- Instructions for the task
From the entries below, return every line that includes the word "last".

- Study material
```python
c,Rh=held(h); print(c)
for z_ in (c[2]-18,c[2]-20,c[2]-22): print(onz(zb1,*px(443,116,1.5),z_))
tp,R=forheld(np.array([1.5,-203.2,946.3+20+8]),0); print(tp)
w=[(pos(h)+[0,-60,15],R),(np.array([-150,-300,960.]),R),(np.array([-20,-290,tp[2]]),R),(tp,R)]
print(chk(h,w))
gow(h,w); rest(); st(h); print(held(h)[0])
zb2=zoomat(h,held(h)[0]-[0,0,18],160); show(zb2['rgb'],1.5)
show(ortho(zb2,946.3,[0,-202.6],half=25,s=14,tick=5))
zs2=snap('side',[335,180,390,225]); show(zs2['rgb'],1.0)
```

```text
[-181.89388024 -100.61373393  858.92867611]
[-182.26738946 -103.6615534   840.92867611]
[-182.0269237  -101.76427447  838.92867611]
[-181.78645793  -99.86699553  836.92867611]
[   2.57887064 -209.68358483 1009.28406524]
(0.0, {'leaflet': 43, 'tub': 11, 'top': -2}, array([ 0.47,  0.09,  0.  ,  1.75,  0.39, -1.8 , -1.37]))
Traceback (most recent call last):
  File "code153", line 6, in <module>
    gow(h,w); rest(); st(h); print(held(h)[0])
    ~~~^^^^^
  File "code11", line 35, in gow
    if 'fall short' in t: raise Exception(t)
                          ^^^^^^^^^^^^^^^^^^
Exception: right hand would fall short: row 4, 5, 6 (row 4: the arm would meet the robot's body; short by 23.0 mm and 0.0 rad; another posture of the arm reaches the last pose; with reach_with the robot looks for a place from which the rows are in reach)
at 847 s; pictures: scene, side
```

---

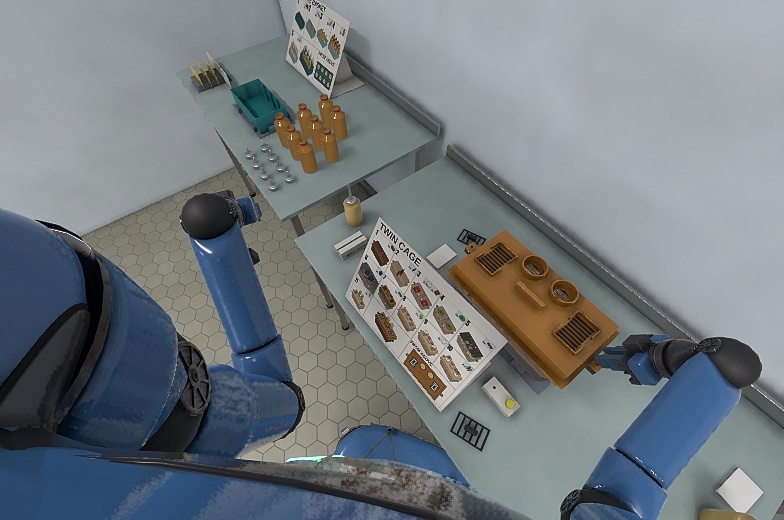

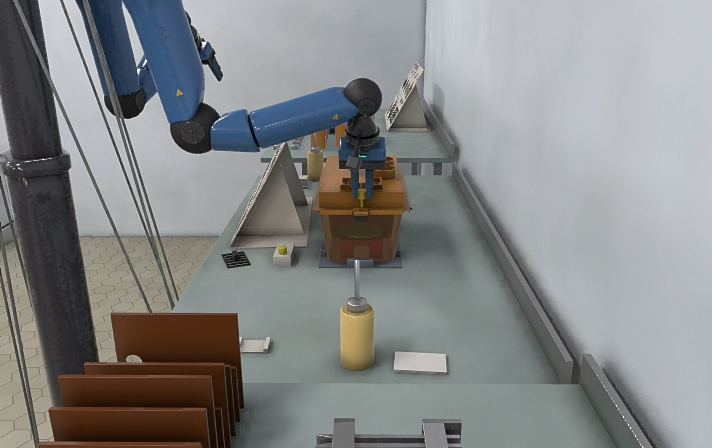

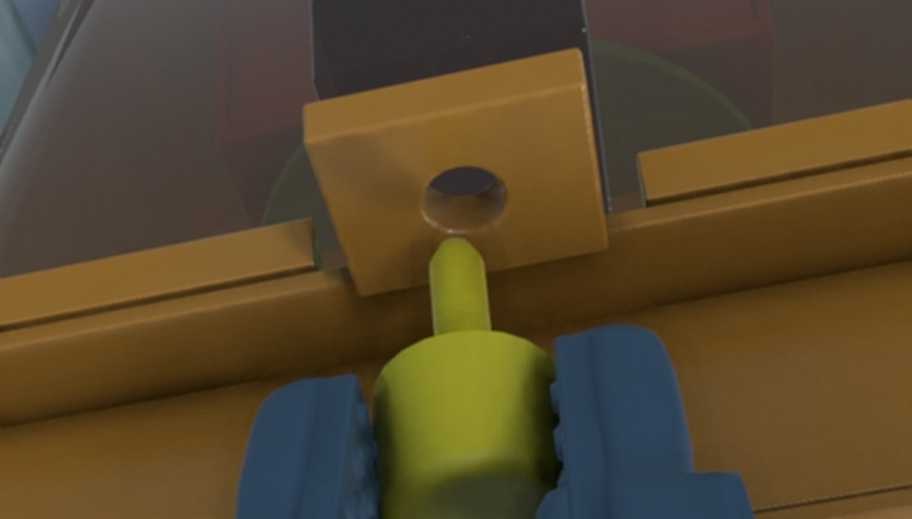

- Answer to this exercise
Traceback (most recent call last):
Exception: right hand would fall short: row 4, 5, 6 (row 4: the arm would meet the robot's body; short by 23.0 mm and 0.0 rad; another posture of the arm reaches the last pose; with reach_with the robot looks for a place from which the rows are in reach)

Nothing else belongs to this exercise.